Just Say ‘No’ To A Government Bailout of The Auto Workers Unions

Senator Schumer was in town earlier this week, salivaning over the oppurtunity to put the auto industry under the control of the federal government… though he called it “oversight,” it actually looks and smells an awful lot like socialism.

The proposition of a bailout of the auto industry isn’t really about bailing the industry as it is about bailing out the autoworkers unions. With above market wages and ridiculous benefits packages, they drive up the costs of assembling cars the same way union contractors drive up the costs up construction.

The Buffalo News looks at the options:

If the government doesn’t bail out GM, the cash-strapped company will likely be forced into bankruptcy. Many experts say that this would prompt a cascading collapse that would deeply damage parts suppliers, dealers and other automakers – adding millions to the unemployment rolls.

But others argue that a government bailout of the American auto industry would amount to throwing good money after bad and that bankruptcy is GM’s best option.

“Spending billions of additional federal tax dollars with no promises to reform the root causes crippling automakers’ competitiveness around the world is neither fair to taxpayers nor sound fiscal policy,” House Minority Leader John A. Boehner, R-Ohio, said Thursday.

The debate over a proposed $25 billion bailout of America’s Big Three automakers is likely to culminate next week, when Congress tackles the issue in a special session.

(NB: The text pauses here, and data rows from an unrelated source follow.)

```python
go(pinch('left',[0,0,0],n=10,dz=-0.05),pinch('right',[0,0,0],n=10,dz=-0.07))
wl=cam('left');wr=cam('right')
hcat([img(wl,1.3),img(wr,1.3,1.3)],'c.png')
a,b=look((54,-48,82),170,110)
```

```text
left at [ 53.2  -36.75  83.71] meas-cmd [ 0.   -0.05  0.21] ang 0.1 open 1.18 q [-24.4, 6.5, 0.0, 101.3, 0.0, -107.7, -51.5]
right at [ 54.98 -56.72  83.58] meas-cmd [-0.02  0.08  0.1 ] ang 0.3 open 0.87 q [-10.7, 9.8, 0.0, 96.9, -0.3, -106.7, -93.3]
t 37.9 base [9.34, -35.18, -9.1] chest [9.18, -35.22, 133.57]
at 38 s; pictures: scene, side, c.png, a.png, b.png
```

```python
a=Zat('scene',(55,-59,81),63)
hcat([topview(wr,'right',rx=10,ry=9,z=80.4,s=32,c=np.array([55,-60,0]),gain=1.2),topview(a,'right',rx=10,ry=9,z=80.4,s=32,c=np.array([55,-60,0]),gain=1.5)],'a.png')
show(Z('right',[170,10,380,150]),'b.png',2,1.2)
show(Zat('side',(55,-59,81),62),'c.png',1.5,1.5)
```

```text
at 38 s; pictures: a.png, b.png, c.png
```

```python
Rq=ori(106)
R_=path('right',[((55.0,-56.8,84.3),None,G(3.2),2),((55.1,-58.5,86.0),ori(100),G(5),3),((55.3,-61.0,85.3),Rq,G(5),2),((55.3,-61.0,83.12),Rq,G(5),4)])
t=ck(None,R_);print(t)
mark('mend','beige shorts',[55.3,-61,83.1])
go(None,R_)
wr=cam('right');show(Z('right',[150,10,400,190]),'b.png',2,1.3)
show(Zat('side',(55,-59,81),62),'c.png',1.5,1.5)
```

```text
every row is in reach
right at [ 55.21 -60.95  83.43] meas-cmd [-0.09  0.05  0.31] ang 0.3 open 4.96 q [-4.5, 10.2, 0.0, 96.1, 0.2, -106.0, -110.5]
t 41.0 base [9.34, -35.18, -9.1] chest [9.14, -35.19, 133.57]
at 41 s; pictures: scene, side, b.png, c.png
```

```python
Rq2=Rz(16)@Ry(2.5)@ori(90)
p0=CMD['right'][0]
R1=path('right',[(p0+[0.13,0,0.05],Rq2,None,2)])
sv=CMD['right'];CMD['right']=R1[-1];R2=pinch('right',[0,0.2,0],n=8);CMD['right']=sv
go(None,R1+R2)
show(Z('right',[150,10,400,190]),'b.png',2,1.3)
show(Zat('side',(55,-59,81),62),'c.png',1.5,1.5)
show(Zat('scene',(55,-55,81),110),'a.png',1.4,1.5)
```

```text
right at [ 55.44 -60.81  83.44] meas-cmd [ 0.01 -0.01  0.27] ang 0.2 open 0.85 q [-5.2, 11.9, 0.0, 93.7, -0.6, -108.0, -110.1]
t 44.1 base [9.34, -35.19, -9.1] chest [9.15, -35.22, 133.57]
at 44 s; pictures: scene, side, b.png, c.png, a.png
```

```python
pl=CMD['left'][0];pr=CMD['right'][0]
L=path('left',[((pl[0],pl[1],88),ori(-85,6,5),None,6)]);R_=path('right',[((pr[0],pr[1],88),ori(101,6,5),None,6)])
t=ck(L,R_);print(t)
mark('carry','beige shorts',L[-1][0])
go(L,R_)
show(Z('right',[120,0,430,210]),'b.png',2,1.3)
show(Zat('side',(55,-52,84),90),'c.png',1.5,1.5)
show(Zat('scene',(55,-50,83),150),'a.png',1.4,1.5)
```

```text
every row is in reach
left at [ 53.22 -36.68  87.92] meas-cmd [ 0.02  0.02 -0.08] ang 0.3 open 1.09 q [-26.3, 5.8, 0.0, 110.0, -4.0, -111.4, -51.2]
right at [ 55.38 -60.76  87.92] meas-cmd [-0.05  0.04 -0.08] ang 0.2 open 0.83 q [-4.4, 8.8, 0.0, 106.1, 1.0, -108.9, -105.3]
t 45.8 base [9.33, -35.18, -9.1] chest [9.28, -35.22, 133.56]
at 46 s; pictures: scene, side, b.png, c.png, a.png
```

Of all the bailouts the federal government has considered in these troubled times, this one cuts especially close to home. GM employs 1,389 at its Tonawanda Engine Plant, part of a grand total of 8,200 Western New Yorkers who work for the Big Three or their suppliers.

Add to that countless GM retirees, and it’s clear that the Buffalo-area economy would suffer deeply if GM were to fail.

And I am not interested in taxpayers bailing out the unions. Let them fail. The unions need a reality check, and bankruptcy is the best option in the long term. It might be tough in the short term, especially for WNY, but we to think of long term solvency, not a quick fix that will only empower the government and the unions… that doesn’t solve a thing.

Meanwhile, labor union officials worry that if GM or another automaker were to go bankrupt, it would give a judge freedom to nullify labor contracts, creating more doubt for workers and retirees.

“We already experienced this with Delphi,” said Kevin Donovan, assistant director of UAW Region 9. “We don’t want to experience it with GM or Ford or Chrysler.”

Yet to critics of the Big Three, the shredding of union contracts would be one of the advantages of a GM bankruptcy. “Private equity or strategic investors would buy the assets, shut down some plants, fire some union and exempt workers, and probably use the leverage of Bankruptcy Court to get a better deal from the unions,” conservative blogger Jim Manzi wrote on the National Review’s Web site Thursday.

In contrast, “a bailout of GM would be a pure exercise of political power to deliver taxpayer funds to one organized group of citizens at the expense of the country as a whole,” Manzi wrote. “It should be avoided.”

On Capitol Hill, grave doubts have been expressed about an auto bailout.

“I have automobile plants in my district. They pay $25 to $35 per employee per hour,” said Rep. Spencer Bachus of Alabama, ranking Republican on the House Financial Services Committee. “I am sure that I am going to be asked, ‘Congressman, I work at Honda or Mercedes, I make $40 an hour; why are you going to take my taxpayer dollars and pay it to a company who pays their employees $75 an hour?’

Bailing out the auto industry sends the wrong message to the unions. It tells them they can just continue doing business as usual because the taxpayers can just pull them out of the hole the unions dug themselves into.